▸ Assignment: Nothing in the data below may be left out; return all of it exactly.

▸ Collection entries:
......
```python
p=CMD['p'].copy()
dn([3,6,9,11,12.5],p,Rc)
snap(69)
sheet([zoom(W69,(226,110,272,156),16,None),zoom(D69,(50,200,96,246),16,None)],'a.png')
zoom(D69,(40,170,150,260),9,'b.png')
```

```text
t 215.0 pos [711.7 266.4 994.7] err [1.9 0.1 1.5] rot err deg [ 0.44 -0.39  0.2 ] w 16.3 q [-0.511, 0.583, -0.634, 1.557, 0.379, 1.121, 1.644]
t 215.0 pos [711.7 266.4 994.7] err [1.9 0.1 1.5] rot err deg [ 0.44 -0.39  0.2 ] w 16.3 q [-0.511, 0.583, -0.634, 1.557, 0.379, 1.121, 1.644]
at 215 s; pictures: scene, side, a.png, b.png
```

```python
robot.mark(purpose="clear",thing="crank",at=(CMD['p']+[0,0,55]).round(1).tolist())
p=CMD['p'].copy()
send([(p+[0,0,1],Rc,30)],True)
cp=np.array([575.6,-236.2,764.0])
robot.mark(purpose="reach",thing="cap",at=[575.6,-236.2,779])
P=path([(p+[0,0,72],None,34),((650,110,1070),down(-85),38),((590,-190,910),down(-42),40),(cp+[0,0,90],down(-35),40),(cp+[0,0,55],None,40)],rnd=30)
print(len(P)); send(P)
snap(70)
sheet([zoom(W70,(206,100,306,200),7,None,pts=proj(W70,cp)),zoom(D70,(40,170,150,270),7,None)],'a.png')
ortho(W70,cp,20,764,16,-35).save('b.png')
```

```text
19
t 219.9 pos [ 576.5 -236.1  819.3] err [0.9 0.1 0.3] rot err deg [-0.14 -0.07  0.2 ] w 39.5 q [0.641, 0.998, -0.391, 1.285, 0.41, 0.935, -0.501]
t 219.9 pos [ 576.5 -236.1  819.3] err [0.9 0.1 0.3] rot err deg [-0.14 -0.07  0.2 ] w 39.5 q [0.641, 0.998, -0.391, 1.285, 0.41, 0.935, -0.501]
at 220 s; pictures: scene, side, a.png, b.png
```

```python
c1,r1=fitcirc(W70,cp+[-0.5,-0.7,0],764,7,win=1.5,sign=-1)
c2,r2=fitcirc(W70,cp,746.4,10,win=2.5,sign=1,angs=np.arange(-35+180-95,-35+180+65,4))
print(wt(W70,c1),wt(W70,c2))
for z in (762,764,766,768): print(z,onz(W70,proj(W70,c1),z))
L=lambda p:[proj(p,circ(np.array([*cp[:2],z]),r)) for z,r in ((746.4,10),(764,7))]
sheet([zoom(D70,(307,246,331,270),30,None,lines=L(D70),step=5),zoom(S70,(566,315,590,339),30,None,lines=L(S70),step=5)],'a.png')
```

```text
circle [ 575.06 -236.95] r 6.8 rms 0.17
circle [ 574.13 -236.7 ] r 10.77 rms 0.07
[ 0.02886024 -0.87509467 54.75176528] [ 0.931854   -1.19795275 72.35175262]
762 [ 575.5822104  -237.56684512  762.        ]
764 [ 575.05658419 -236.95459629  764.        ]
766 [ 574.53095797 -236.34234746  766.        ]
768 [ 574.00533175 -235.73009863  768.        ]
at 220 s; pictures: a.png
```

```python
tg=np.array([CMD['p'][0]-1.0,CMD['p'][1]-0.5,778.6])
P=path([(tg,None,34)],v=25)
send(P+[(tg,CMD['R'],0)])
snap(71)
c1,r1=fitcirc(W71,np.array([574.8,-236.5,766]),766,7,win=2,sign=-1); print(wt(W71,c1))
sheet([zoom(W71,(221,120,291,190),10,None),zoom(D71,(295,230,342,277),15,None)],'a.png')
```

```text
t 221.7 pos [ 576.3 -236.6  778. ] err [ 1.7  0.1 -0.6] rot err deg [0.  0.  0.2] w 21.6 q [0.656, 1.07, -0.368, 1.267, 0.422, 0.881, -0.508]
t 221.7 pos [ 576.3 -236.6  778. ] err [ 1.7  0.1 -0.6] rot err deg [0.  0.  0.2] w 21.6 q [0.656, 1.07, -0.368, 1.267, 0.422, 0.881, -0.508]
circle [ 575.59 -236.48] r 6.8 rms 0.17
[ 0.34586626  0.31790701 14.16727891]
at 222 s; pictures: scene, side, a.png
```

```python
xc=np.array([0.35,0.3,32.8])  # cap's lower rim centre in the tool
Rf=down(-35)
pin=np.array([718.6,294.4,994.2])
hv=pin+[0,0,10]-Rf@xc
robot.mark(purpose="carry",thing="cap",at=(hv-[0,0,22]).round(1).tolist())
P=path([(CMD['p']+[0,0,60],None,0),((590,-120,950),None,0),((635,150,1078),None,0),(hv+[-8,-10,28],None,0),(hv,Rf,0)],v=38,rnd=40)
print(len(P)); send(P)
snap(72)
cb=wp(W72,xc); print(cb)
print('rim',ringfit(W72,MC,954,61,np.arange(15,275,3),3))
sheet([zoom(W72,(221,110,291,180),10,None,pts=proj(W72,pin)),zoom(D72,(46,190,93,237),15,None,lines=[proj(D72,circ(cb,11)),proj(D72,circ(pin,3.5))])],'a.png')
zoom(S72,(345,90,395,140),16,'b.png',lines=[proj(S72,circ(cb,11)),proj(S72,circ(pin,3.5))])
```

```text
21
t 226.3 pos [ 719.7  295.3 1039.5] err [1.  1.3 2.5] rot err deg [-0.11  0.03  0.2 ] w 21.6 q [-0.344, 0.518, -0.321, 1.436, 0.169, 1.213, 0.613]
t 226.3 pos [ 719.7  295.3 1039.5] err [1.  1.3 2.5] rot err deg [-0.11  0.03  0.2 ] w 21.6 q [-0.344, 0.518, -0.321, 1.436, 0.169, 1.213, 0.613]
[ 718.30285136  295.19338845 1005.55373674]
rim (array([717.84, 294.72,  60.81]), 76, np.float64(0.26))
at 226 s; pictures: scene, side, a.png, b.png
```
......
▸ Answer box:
```python
p=CMD['p'].copy()
dn([3,6,9,11,12.5],p,Rc)
snap(69)
sheet([zoom(W69,(226,110,272,156),16,None),zoom(D69,(50,200,96,246),16,None)],'a.png')
zoom(D69,(40,170,150,260),9,'b.png')
```

```text
t 215.0 pos [711.7 266.4 994.7] err [1.9 0.1 1.5] rot err deg [ 0.44 -0.39  0.2 ] w 16.3 q [-0.511, 0.583, -0.634, 1.557, 0.379, 1.121, 1.644]
t 215.0 pos [711.7 266.4 994.7] err [1.9 0.1 1.5] rot err deg [ 0.44 -0.39  0.2 ] w 16.3 q [-0.511, 0.583, -0.634, 1.557, 0.379, 1.121, 1.644]
at 215 s; pictures: scene, side, a.png, b.png
```

```python
robot.mark(purpose="clear",thing="crank",at=(CMD['p']+[0,0,55]).round(1).tolist())
p=CMD['p'].copy()
send([(p+[0,0,1],Rc,30)],True)
cp=np.array([575.6,-236.2,764.0])
robot.mark(purpose="reach",thing="cap",at=[575.6,-236.2,779])
P=path([(p+[0,0,72],None,34),((650,110,1070),down(-85),38),((590,-190,910),down(-42),40),(cp+[0,0,90],down(-35),40),(cp+[0,0,55],None,40)],rnd=30)
print(len(P)); send(P)
snap(70)
sheet([zoom(W70,(206,100,306,200),7,None,pts=proj(W70,cp)),zoom(D70,(40,170,150,270),7,None)],'a.png')
ortho(W70,cp,20,764,16,-35).save('b.png')
```

```text
19
t 219.9 pos [ 576.5 -236.1  819.3] err [0.9 0.1 0.3] rot err deg [-0.14 -0.07  0.2 ] w 39.5 q [0.641, 0.998, -0.391, 1.285, 0.41, 0.935, -0.501]
t 219.9 pos [ 576.5 -236.1  819.3] err [0.9 0.1 0.3] rot err deg [-0.14 -0.07  0.2 ] w 39.5 q [0.641, 0.998, -0.391, 1.285, 0.41, 0.935, -0.501]
at 220 s; pictures: scene, side, a.png, b.png
```

```python
c1,r1=fitcirc(W70,cp+[-0.5,-0.7,0],764,7,win=1.5,sign=-1)
c2,r2=fitcirc(W70,cp,746.4,10,win=2.5,sign=1,angs=np.arange(-35+180-95,-35+180+65,4))
print(wt(W70,c1),wt(W70,c2))
for z in (762,764,766,768): print(z,onz(W70,proj(W70,c1),z))
L=lambda p:[proj(p,circ(np.array([*cp[:2],z]),r)) for z,r in ((746.4,10),(764,7))]
sheet([zoom(D70,(307,246,331,270),30,None,lines=L(D70),step=5),zoom(S70,(566,315,590,339),30,None,lines=L(S70),step=5)],'a.png')
```

```text
circle [ 575.06 -236.95] r 6.8 rms 0.17
circle [ 574.13 -236.7 ] r 10.77 rms 0.07
[ 0.02886024 -0.87509467 54.75176528] [ 0.931854   -1.19795275 72.35175262]
762 [ 575.5822104  -237.56684512  762.        ]
764 [ 575.05658419 -236.95459629  764.        ]
766 [ 574.53095797 -236.34234746  766.        ]
768 [ 574.00533175 -235.73009863  768.        ]
at 220 s; pictures: a.png
```

```python
tg=np.array([CMD['p'][0]-1.0,CMD['p'][1]-0.5,778.6])
P=path([(tg,None,34)],v=25)
send(P+[(tg,CMD['R'],0)])
snap(71)
c1,r1=fitcirc(W71,np.array([574.8,-236.5,766]),766,7,win=2,sign=-1); print(wt(W71,c1))
sheet([zoom(W71,(221,120,291,190),10,None),zoom(D71,(295,230,342,277),15,None)],'a.png')
```

```text
t 221.7 pos [ 576.3 -236.6  778. ] err [ 1.7  0.1 -0.6] rot err deg [0.  0.  0.2] w 21.6 q [0.656, 1.07, -0.368, 1.267, 0.422, 0.881, -0.508]
t 221.7 pos [ 576.3 -236.6  778. ] err [ 1.7  0.1 -0.6] rot err deg [0.  0.  0.2] w 21.6 q [0.656, 1.07, -0.368, 1.267, 0.422, 0.881, -0.508]
circle [ 575.59 -236.48] r 6.8 rms 0.17
[ 0.34586626  0.31790701 14.16727891]
at 222 s; pictures: scene, side, a.png
```

```python
xc=np.array([0.35,0.3,32.8])  # cap's lower rim centre in the tool
Rf=down(-35)
pin=np.array([718.6,294.4,994.2])
hv=pin+[0,0,10]-Rf@xc
robot.mark(purpose="carry",thing="cap",at=(hv-[0,0,22]).round(1).tolist())
P=path([(CMD['p']+[0,0,60],None,0),((590,-120,950),None,0),((635,150,1078),None,0),(hv+[-8,-10,28],None,0),(hv,Rf,0)],v=38,rnd=40)
print(len(P)); send(P)
snap(72)
cb=wp(W72,xc); print(cb)
print('rim',ringfit(W72,MC,954,61,np.arange(15,275,3),3))
sheet([zoom(W72,(221,110,291,180),10,None,pts=proj(W72,pin)),zoom(D72,(46,190,93,237),15,None,lines=[proj(D72,circ(cb,11)),proj(D72,circ(pin,3.5))])],'a.png')
zoom(S72,(345,90,395,140),16,'b.png',lines=[proj(S72,circ(cb,11)),proj(S72,circ(pin,3.5))])
```

```text
21
t 226.3 pos [ 719.7  295.3 1039.5] err [1.  1.3 2.5] rot err deg [-0.11  0.03  0.2 ] w 21.6 q [-0.344, 0.518, -0.321, 1.436, 0.169, 1.213, 0.613]
t 226.3 pos [ 719.7  295.3 1039.5] err [1.  1.3 2.5] rot err deg [-0.11  0.03  0.2 ] w 21.6 q [-0.344, 0.518, -0.321, 1.436, 0.169, 1.213, 0.613]
[ 718.30285136  295.19338845 1005.55373674]
rim (array([717.84, 294.72,  60.81]), 76, np.float64(0.26))
at 226 s; pictures: scene, side, a.png, b.png
```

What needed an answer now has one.